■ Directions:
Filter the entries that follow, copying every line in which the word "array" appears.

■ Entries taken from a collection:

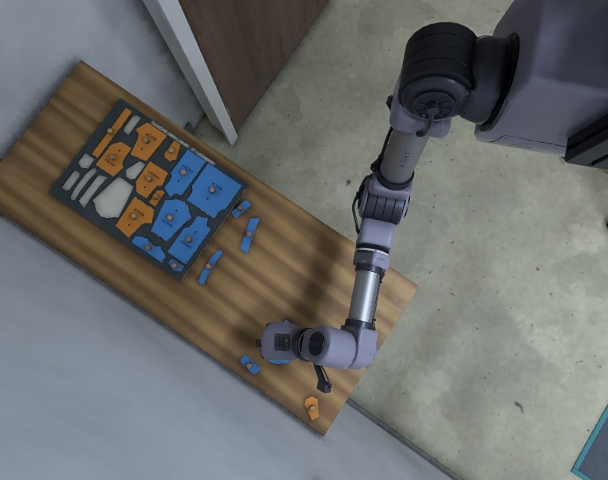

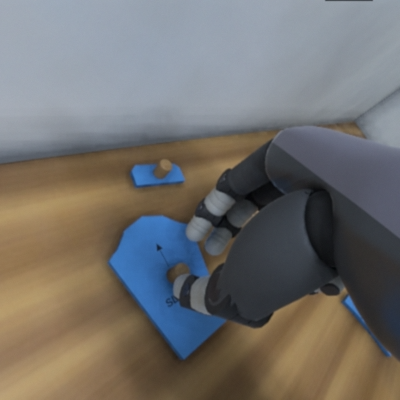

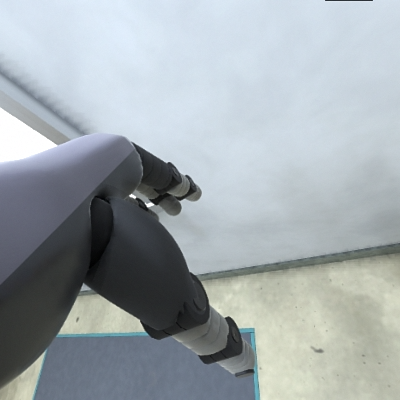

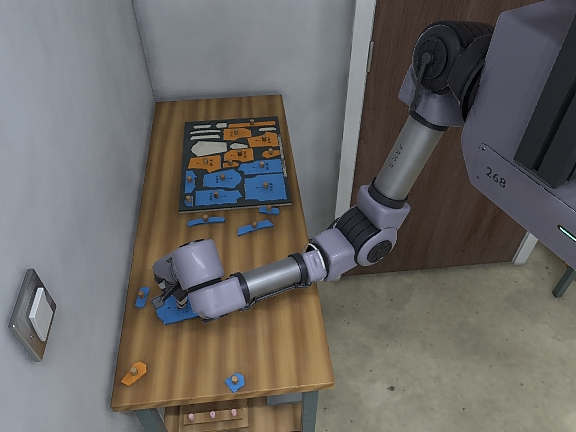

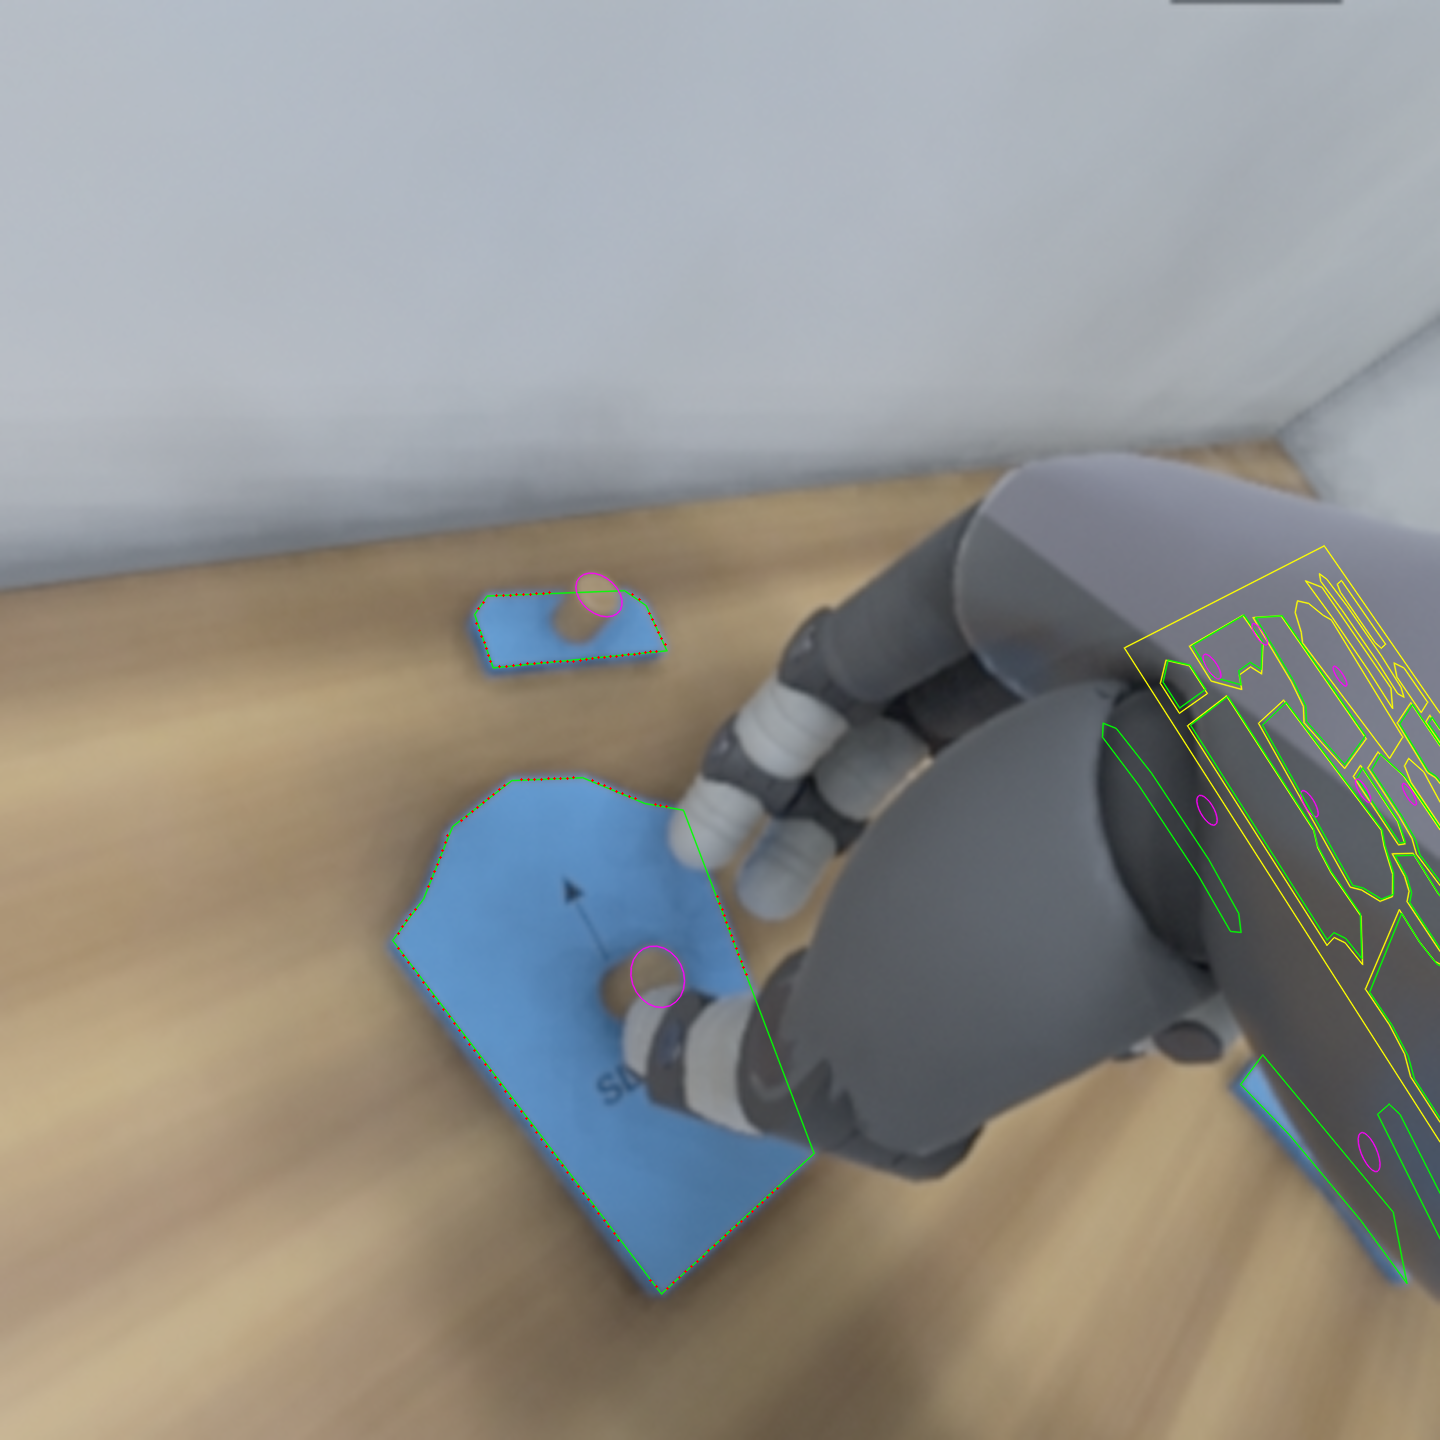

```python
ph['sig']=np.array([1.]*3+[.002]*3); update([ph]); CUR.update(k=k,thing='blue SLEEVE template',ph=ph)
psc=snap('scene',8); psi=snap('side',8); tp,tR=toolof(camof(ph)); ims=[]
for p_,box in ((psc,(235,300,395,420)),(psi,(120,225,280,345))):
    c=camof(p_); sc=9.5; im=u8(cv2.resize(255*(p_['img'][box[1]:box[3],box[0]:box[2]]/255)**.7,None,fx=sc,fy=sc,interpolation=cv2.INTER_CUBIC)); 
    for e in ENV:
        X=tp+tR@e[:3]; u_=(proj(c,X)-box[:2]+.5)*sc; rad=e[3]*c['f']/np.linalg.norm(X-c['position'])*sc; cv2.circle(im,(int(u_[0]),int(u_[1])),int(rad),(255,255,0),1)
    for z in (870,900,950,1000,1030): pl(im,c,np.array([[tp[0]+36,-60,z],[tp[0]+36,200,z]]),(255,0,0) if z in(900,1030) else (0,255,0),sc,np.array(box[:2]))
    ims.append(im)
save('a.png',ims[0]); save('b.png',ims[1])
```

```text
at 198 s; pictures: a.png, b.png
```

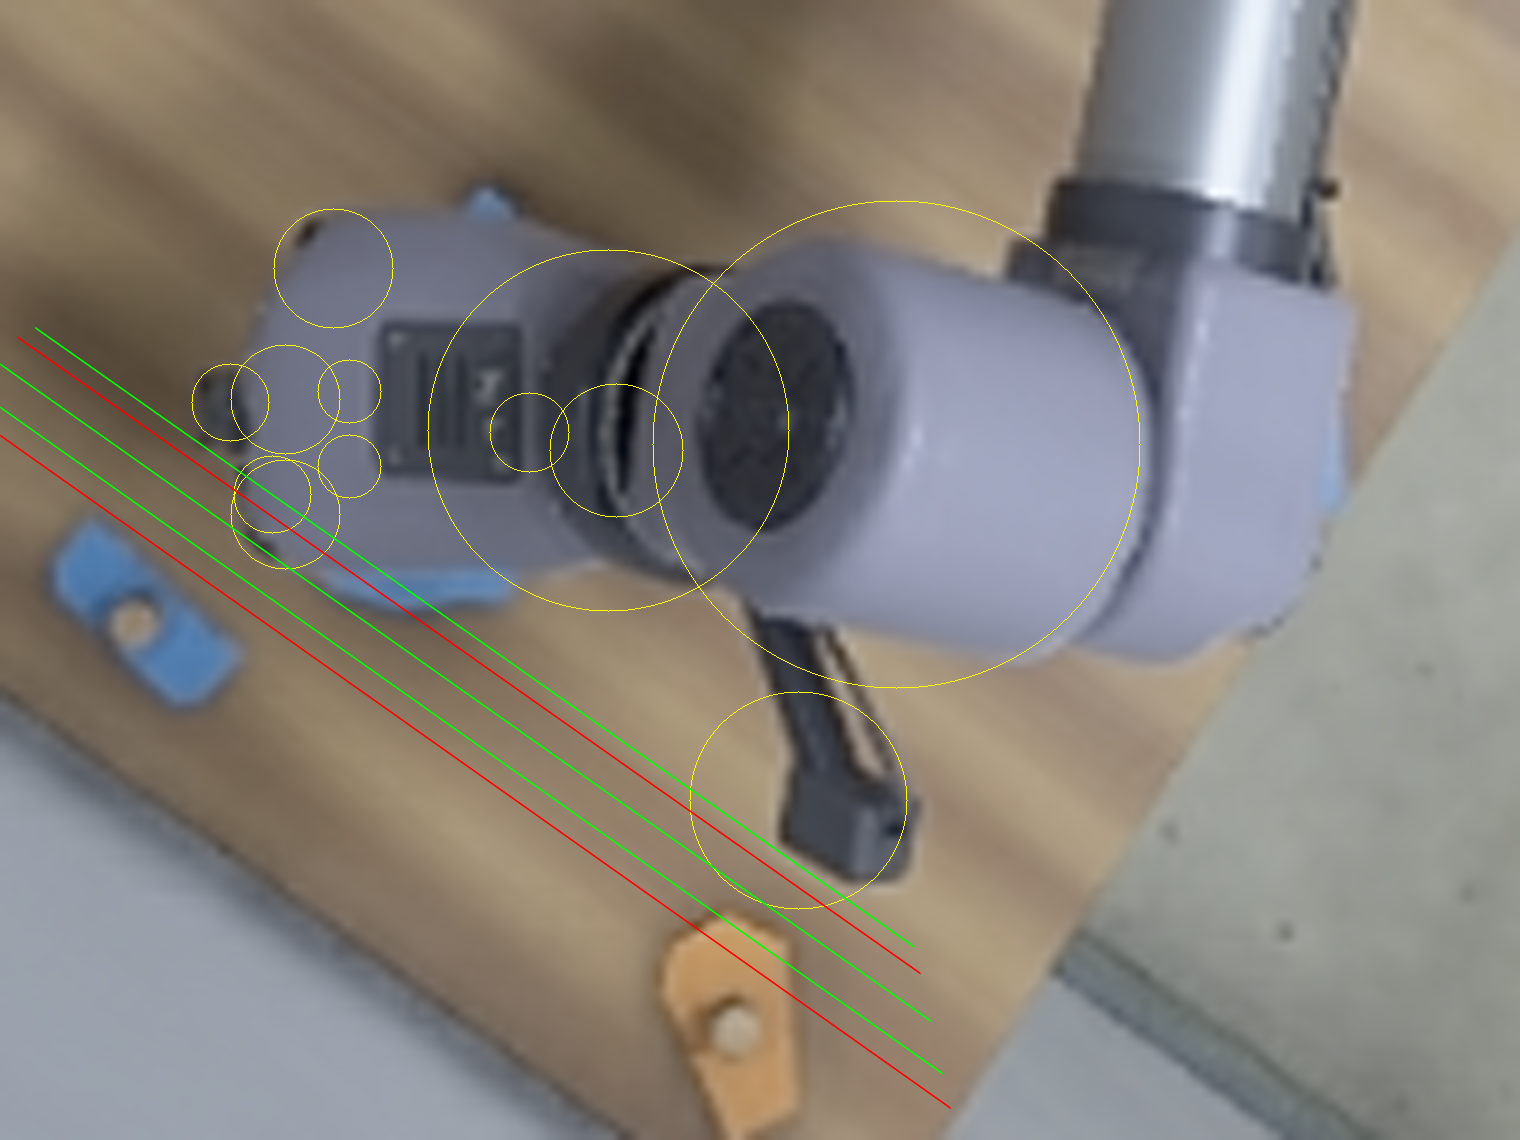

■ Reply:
ph['sig']=np.array([1.]*3+[.002]*3); update([ph]); CUR.update(k=k,thing='blue SLEEVE template',ph=ph)
    for z in (870,900,950,1000,1030): pl(im,c,np.array([[tp[0]+36,-60,z],[tp[0]+36,200,z]]),(255,0,0) if z in(900,1030) else (0,255,0),sc,np.array(box[:2]))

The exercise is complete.